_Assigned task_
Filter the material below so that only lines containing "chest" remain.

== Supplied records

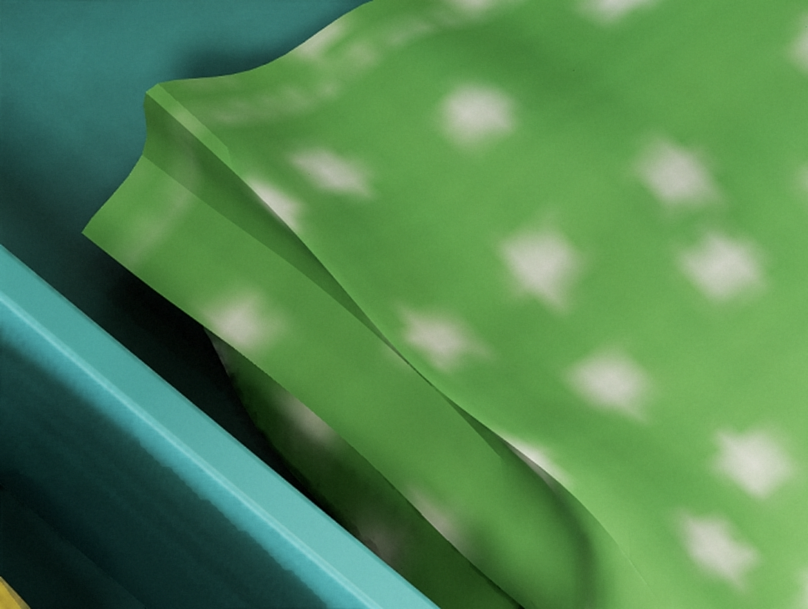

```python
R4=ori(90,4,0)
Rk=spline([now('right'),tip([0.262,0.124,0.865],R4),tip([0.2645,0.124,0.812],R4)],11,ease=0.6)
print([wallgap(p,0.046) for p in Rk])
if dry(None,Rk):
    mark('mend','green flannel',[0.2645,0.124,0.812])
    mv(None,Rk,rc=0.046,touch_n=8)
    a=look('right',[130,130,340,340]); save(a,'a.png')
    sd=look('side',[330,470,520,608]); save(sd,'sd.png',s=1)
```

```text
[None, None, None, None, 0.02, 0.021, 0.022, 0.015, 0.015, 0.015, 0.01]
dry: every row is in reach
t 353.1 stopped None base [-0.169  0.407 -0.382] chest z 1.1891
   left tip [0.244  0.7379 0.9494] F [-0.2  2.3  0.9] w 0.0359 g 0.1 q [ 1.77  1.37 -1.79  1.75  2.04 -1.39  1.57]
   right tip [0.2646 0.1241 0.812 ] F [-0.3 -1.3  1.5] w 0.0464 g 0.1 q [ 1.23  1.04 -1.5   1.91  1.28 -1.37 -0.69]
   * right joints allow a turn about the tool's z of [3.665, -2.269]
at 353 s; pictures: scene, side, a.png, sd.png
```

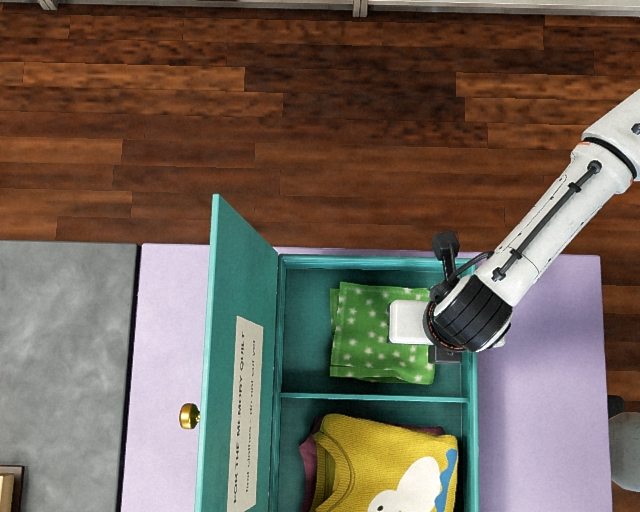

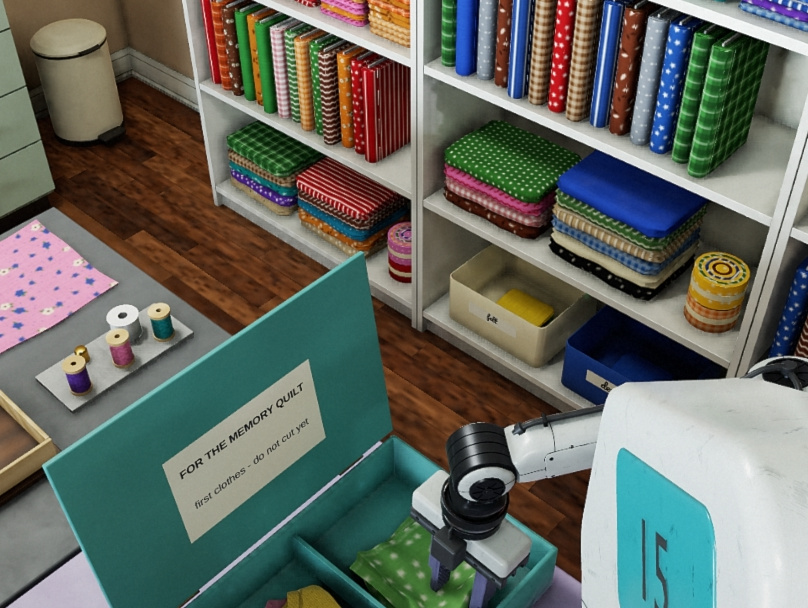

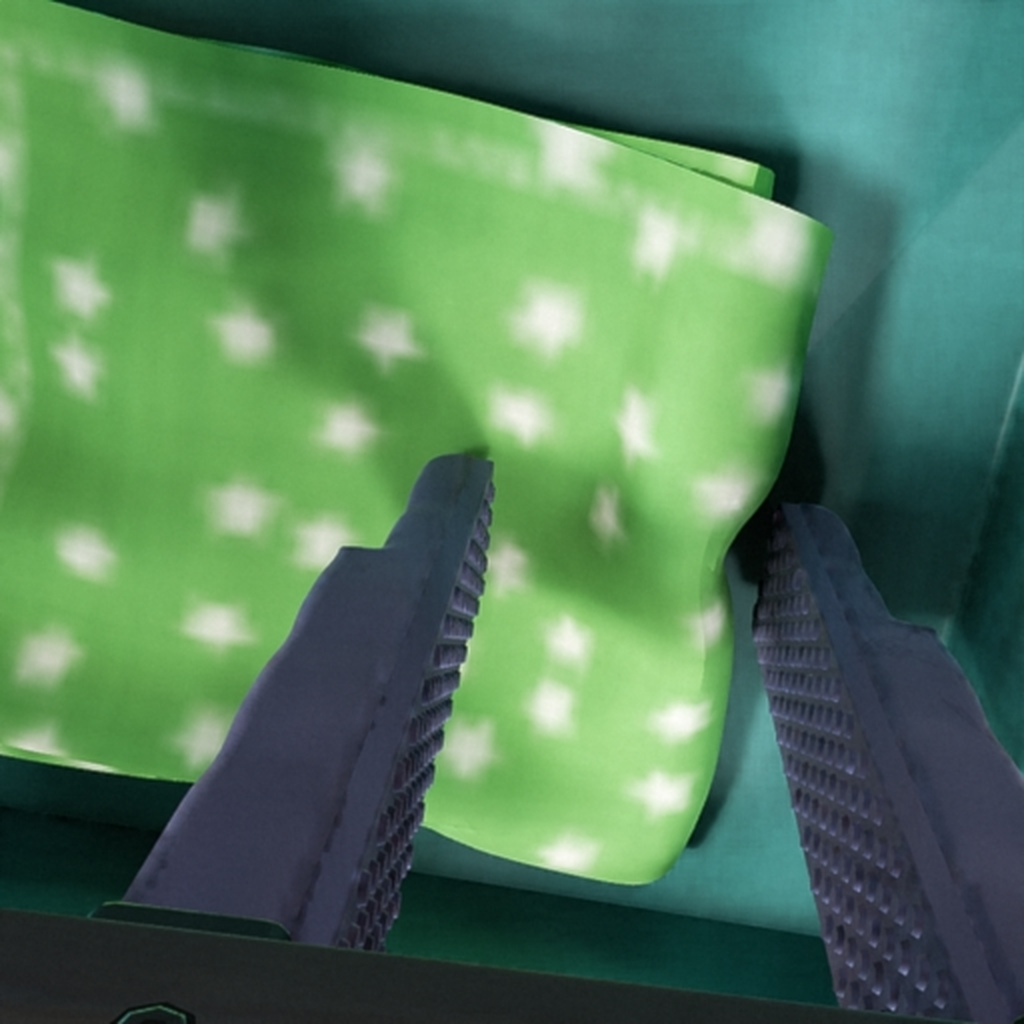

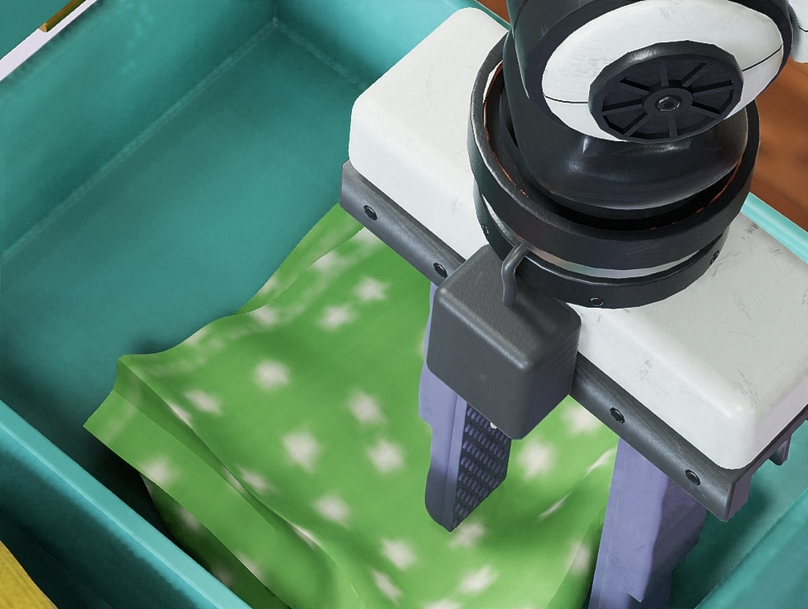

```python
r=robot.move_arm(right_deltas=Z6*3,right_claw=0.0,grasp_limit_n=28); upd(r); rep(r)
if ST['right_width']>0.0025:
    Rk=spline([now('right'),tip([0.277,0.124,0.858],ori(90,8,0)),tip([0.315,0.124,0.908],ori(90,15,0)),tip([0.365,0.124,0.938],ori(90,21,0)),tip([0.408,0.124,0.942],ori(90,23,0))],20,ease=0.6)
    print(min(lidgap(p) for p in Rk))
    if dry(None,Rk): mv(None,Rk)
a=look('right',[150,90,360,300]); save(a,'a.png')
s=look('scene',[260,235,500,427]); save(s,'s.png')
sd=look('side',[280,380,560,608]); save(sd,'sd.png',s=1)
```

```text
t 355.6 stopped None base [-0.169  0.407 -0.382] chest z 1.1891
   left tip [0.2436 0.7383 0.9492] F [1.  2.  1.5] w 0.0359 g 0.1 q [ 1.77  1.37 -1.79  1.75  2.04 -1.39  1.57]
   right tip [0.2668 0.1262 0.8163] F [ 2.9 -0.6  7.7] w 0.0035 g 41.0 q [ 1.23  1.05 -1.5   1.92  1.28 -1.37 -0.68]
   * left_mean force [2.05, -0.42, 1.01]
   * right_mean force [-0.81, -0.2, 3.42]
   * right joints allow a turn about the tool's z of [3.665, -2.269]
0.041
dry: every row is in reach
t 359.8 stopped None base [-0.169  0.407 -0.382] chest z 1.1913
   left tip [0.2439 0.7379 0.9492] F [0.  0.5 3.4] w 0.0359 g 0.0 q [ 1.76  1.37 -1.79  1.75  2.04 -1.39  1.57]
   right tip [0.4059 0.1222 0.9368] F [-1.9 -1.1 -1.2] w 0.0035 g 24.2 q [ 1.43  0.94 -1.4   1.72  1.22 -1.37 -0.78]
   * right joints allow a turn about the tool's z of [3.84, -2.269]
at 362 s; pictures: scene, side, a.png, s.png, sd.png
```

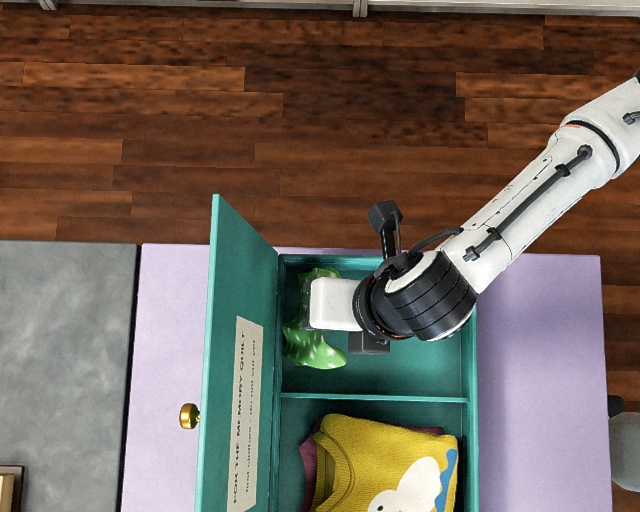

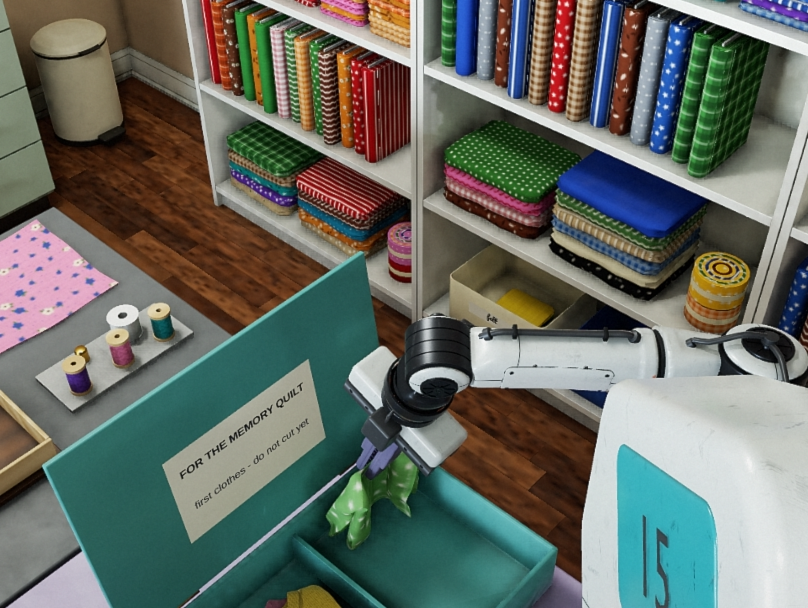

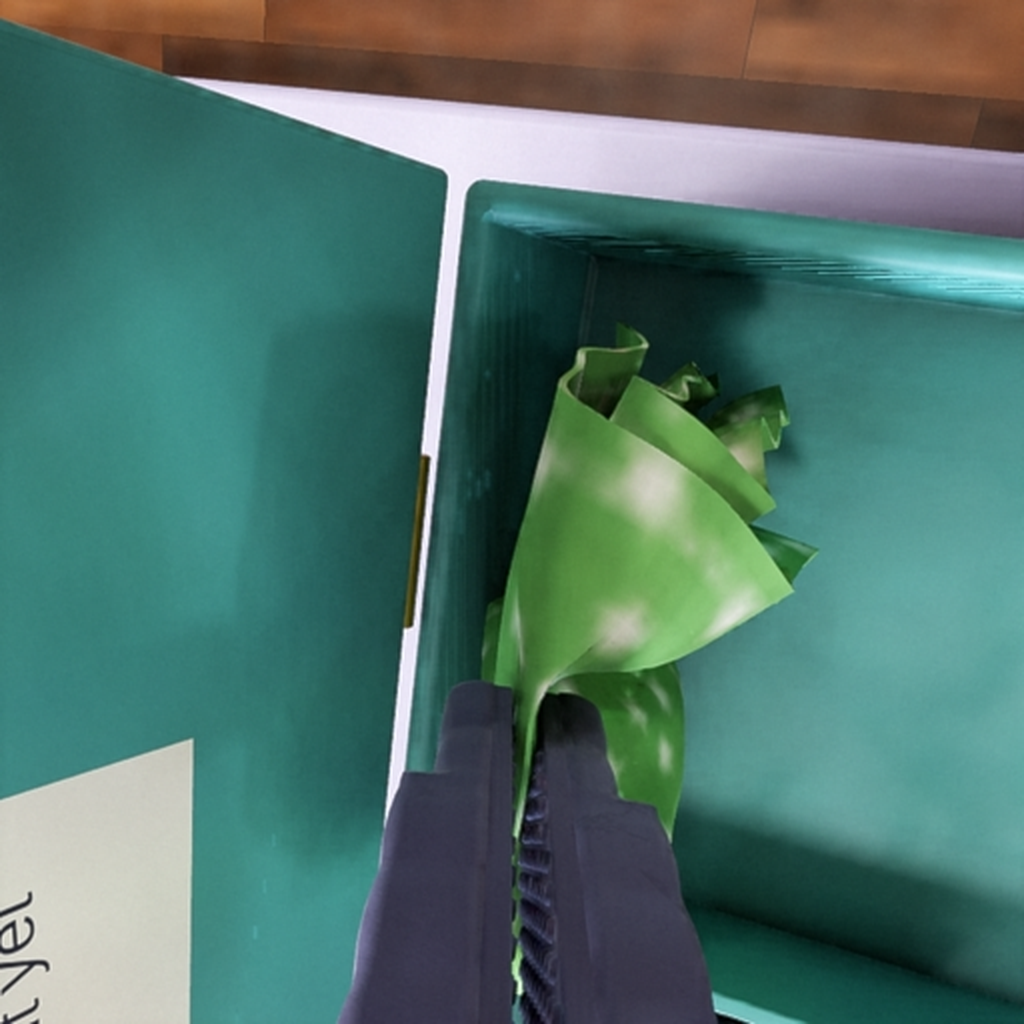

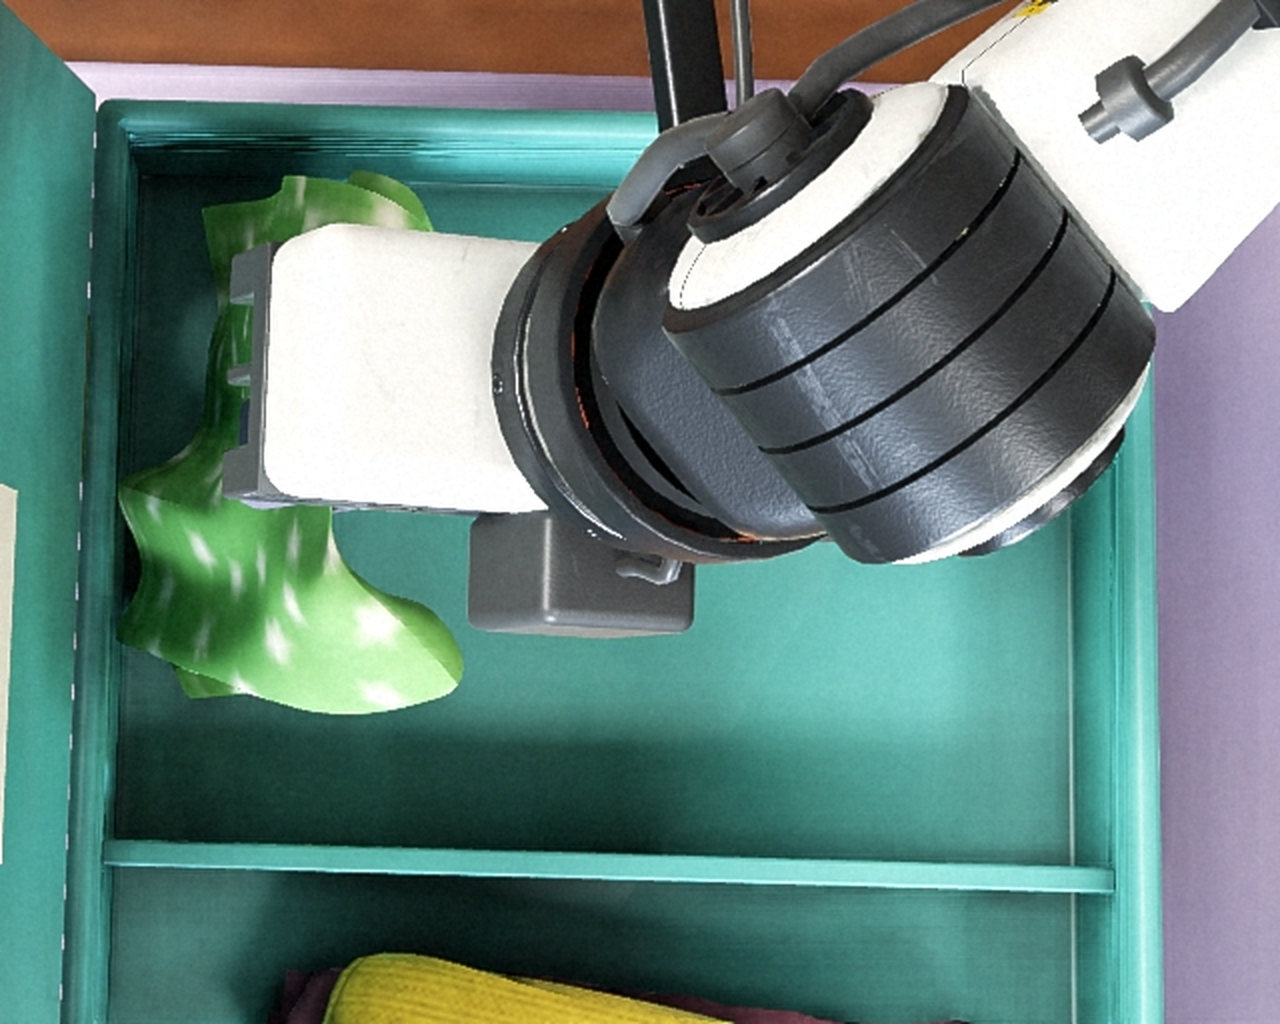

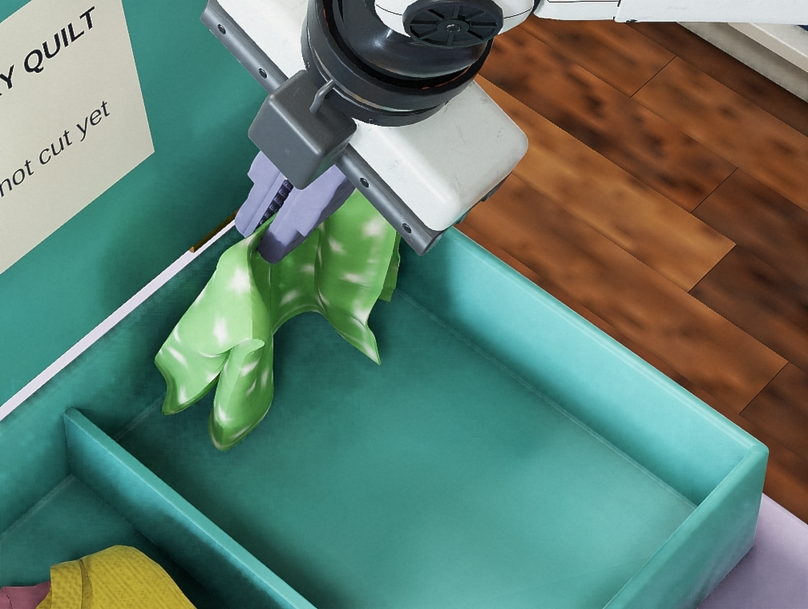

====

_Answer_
t 353.1 stopped None base [-0.169  0.407 -0.382] chest z 1.1891
t 355.6 stopped None base [-0.169  0.407 -0.382] chest z 1.1891
t 359.8 stopped None base [-0.169  0.407 -0.382] chest z 1.1913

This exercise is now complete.